Hal itu disampaikan Subandi saat meninjau SPPG Kalitengah, Kecamatan Tanggulangin, Rabu (2/9/2026).
Peninjauan dilakukan setelah ratusan santri Pondok Pesantren Mambaul Hikam, Desa Putat, Kecamatan Tanggulangin, diduga mengalami keracunan pada Selasa (1/9/2026) petang.
Dalam peninjauan tersebut, Subandi didampingi Wakil Bupati Sidoarjo Mimik Idayana, Kepala Dinas Pendidikan dan Kebudayaan (Dispendikbud) Kabupaten Sidoarjo Ridho Prasetyo, Plt. Sekretaris Daerah (Sekda) Sidoarjo Mohammad Ainur Rahman, Asisten I Pemerintahan dan Kesejahteraan Rakyat Ainun Amalia, serta Kapolresta Sidoarjo Kombes Pol. Dr. Christian Tobing.
Wakil Koordinator BGN Regional Jawa Timur, Teguh Bayu Wibowo juga turut hadir.Subandi mengatakan, pihaknya telah berkoordinasi dengan Dinas Kesehatan Sidoarjo(Dinkes), Dinas Penanaman Modal dan Pelayanan Terpadu Satu Pintu (DPMPTSP), serta Dispendikbud untuk mengevaluasi perizinan SPPG.
BACA JUGA: Status WA Berujung Laporan Polisi, Istri Plt Sekda Gowa Diperiksa Polisi
Berdasar hasil koordinasi, terdapat 174 SPPG di Kabupaten Sidoarjo. Dari 153 SPPG yg sudah operasional, ada 21 SPPG yg belum mengajukan permohonan izin.
“Sebanyak 21 SPPG belum berizin.

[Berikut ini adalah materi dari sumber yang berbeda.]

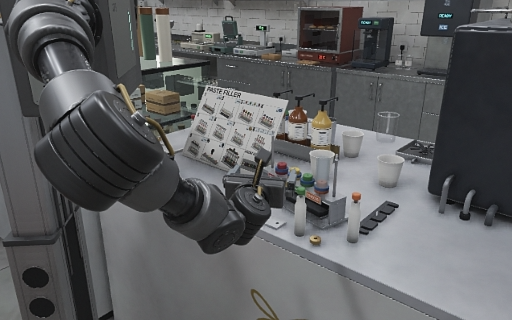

Hal ini telah kami sampaikan kepada BGN pusat. Karena itu, kami meminta pengawasan benar-benar diperketat agar kejadian serupa tidak terulang,” ujar Subandi.
Untuk SPPG Kalitengah, Subandi memastikan telah mengantongi izin.
Menurutnya, kewenangan untuk menjatuhkan sanksi atau menghentikan operasional SPPG berada pada BGN. “SPPG Kalitengah telah mengantongi izin.
Adapun terkait sanksi dan penghentian operasional, hal tersebut merupakan kewenangan BGN,” katanya.
Subandi menegaskan bahwa Pemkab Sidoarjo tetap mendukung program MBG sebagai salah satu program pemerintah pusat.
Namun, dukungan tersebut harus disertai tata kelola yang baik dan pengawasan yang memadai.
“Apabila tata kelolanya belum baik, tentu harus segera dibenahi. Jangan sampai hal tersebut mengganggu program presiden. Program yang baik harus kita dukung, sedangkan kekurangan yang ada harus segera diperbaiki,” tegasnya.
Mengenai mekanisme teknis penyelenggaraan SPPG, Subandi menyatakan bahwa hal tersebut merupakan kewenangan BGN.
Pemkab Sidoarjo akan terus berkoordinasi dengan BGN dalam pelaksanaan dan evaluasi program MBG.
“Terkait mekanismenya, biarkan BGN pusat yang menyampaikan. Regulasi tersebut bukan kewenangan kami di daerah. BGN yang memahami secara rinci,” katanya.